- The flag of Turkish Fleet Command
- Founded: 1961; 65 years ago
- Country: Turkey
- Branch: Turkish Naval Forces
- Type: Strike force command
- Part of: Northern Sea Area Command; Southern Sea Area Command; Naval Training and Education Command;
- Garrison/HQ: Gölcük Naval Base, Turkey

Commanders
- Current commander: VADM Kadir Yıldız

= Fleet Command (Turkey) =

Subordinate command of the Turkish Naval Forces

The Turkish Fleet Command is one of the four and largest formations of the Turkish Naval Forces formed in 1961. It is a strike force of the Turkish Naval Force. Fleet Command operates War Fleet Command, Submarine Fleet Command, Mine Fleet Command and Naval Aviation Command. Turkey introduced three new task groups such as Northern, Southern and Western Commands in the Fleet Command in 2011 to ensure effective coordination and cooperation between the naval forces.

It also consists of landing units, with its headquarters at Gölcük Naval Base, covering the Black Sea.

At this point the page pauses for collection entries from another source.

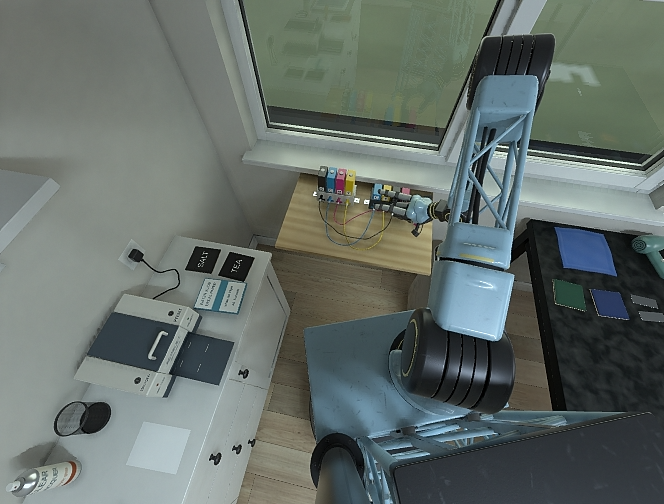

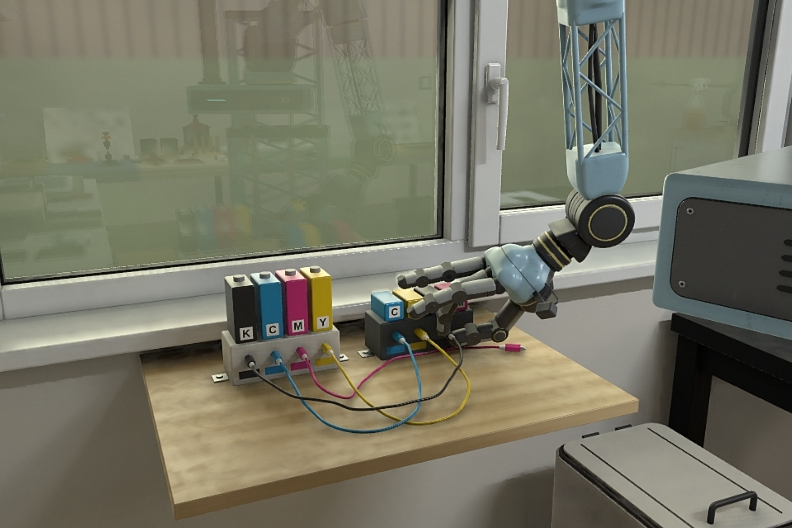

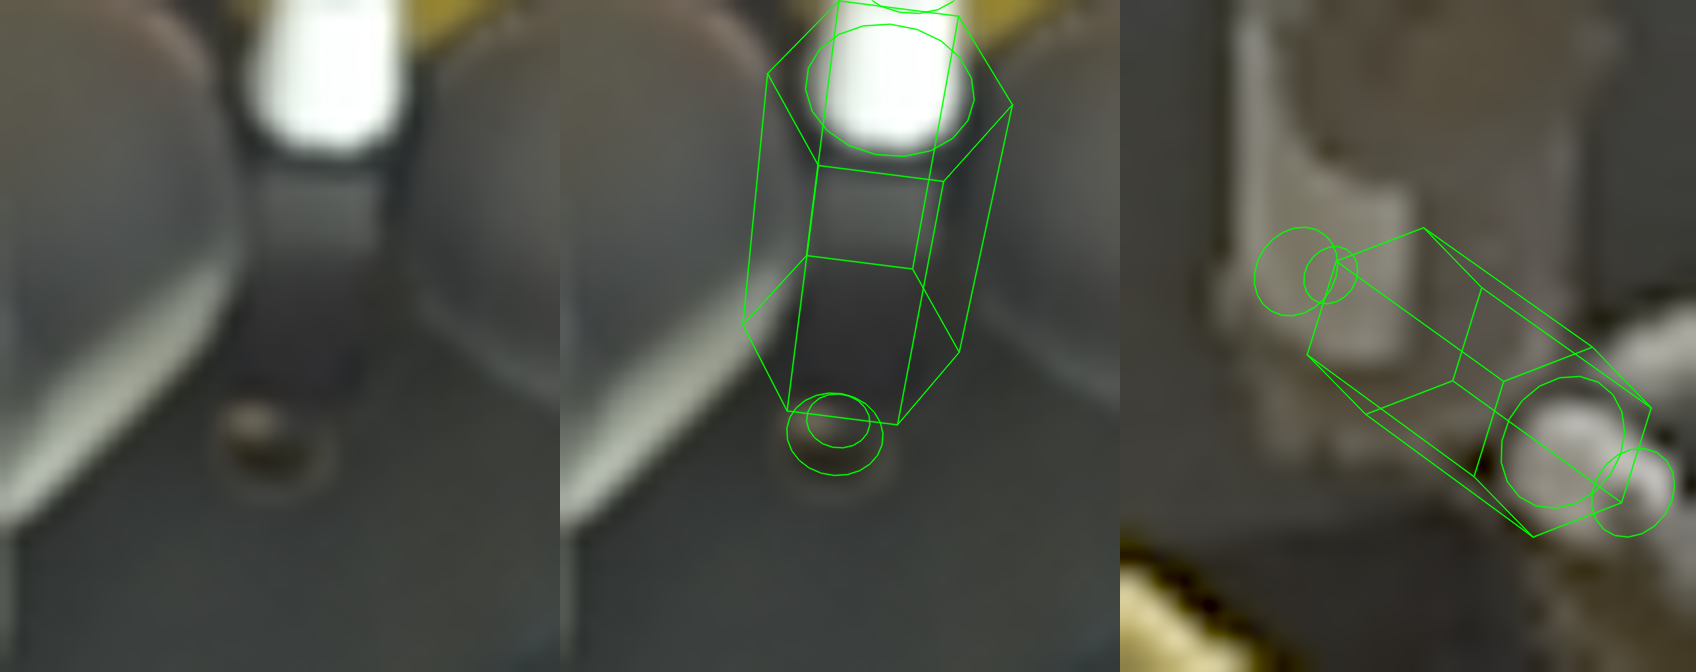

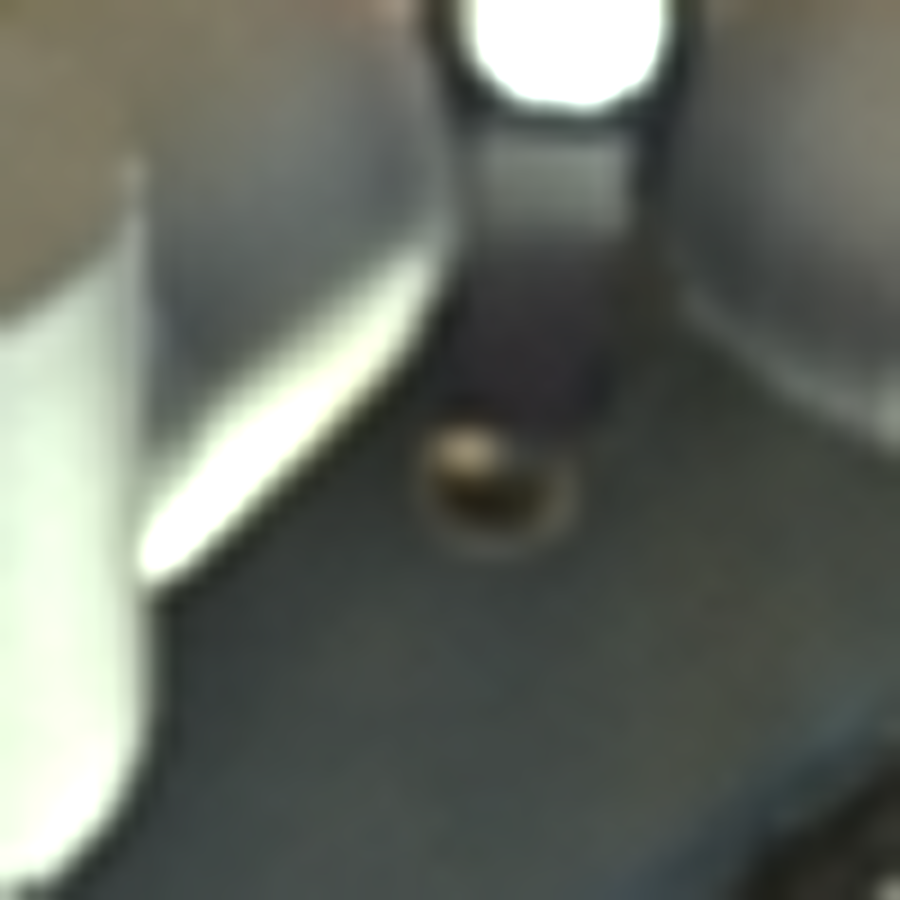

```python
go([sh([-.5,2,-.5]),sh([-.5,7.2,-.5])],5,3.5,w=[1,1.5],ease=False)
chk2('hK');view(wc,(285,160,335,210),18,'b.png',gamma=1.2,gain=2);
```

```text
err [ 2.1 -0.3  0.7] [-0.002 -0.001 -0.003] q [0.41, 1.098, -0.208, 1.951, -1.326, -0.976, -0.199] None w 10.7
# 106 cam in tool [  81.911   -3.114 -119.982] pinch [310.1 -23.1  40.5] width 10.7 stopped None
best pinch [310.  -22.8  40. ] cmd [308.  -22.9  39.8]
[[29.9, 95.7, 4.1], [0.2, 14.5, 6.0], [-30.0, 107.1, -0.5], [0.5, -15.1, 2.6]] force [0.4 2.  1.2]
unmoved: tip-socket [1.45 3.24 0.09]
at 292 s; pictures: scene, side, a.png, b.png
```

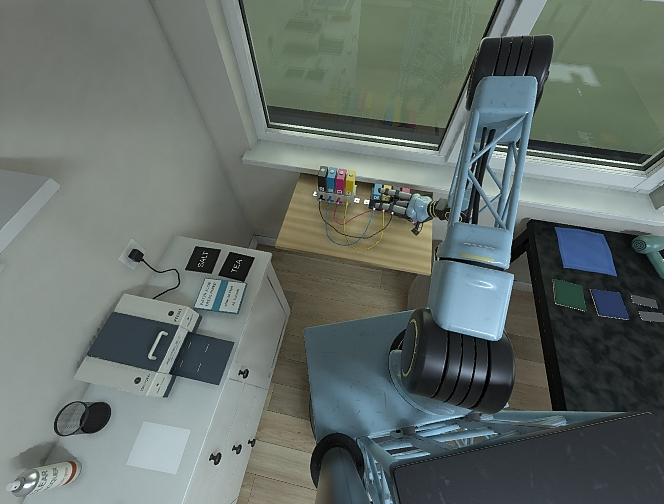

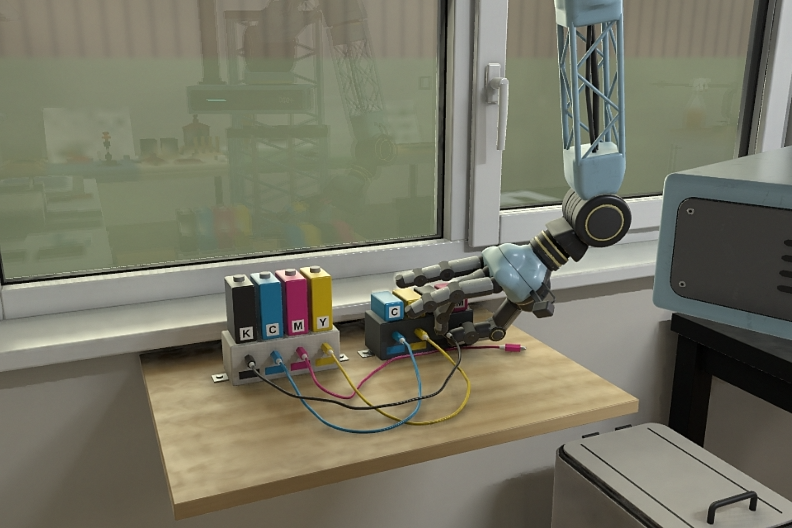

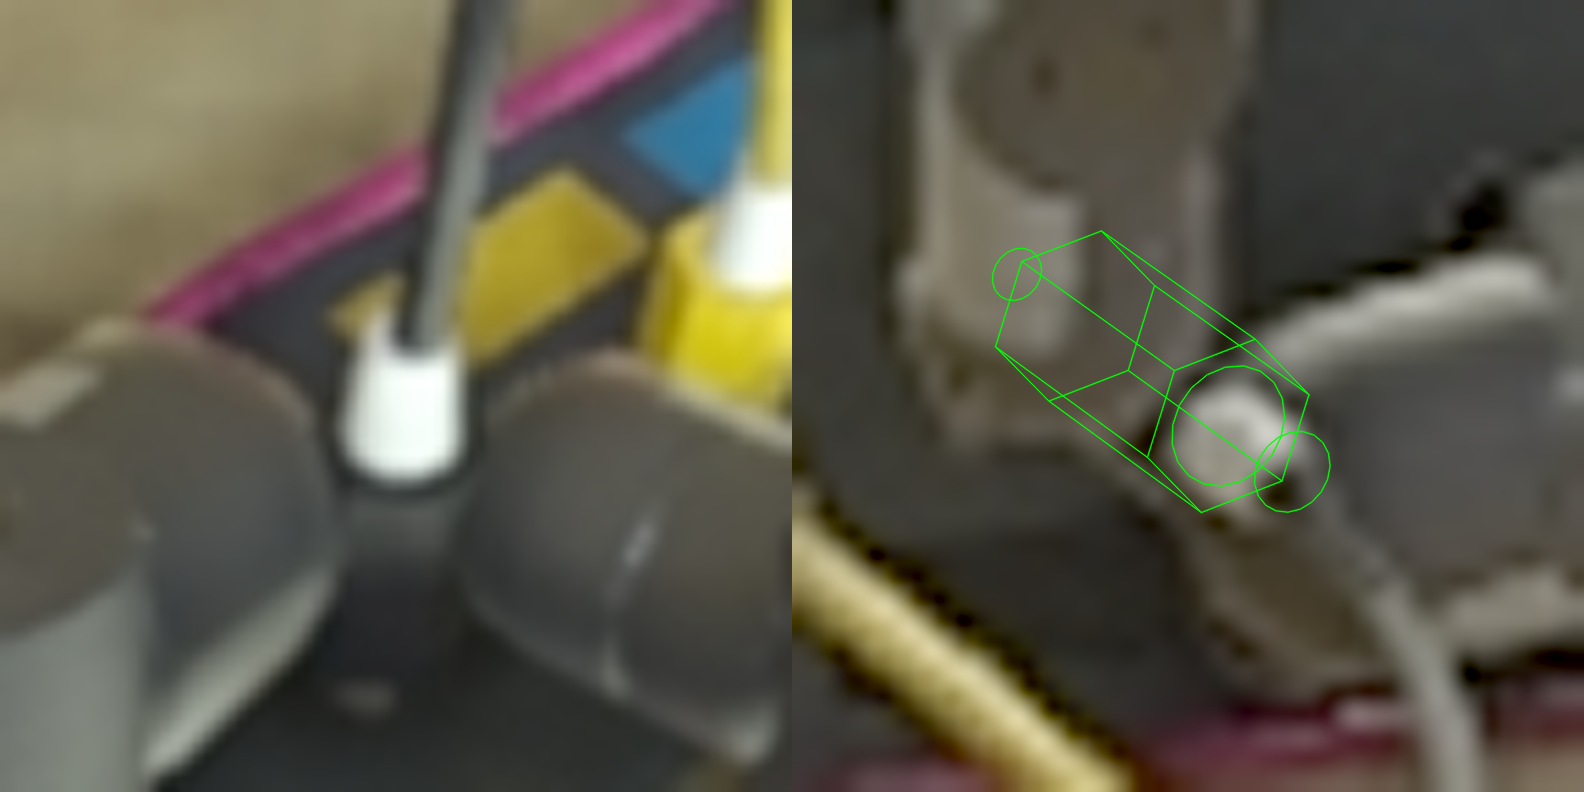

Its zonal commands are stationed in Eregli that covers Aegean Sea while its strait commands are headquartered at Istanbul and Çanakkale that covers Mediterranean Sea towards Mersin. As of 2016, Turkish Fleet Command is one of the strongest commands in the Black Sea.

== History ==
The Turkish Fleet Command was formed in 1961 after the country became a member of NATO on 18 February 1952. It coordinated with close allies of the NATO for establishing military relations. The Navy improved its organizational structure, military doctrine, and military capabilities for carrying all operations independently in accordance with Standardization Agreement.

On 4 April 1953, Turkish Naval Forces lost 81 submariners when submarine Dumlupınar II(D-6) met with an accident and collided with the Swedish Freighter Naboland. The loss of 81 submariners created disturbance in Turkey and an "emotional bridge between the Turkish Nation and the Turkish sailors" was created. The event was heavenly covered in Turkish songs and poems, and as a result, the Navy formed four main commands such as Fleet Command, Northern Sea Area Command, Southern Sea Area Command and Naval Training and Education Command in 1961 to improve its maritime service branch.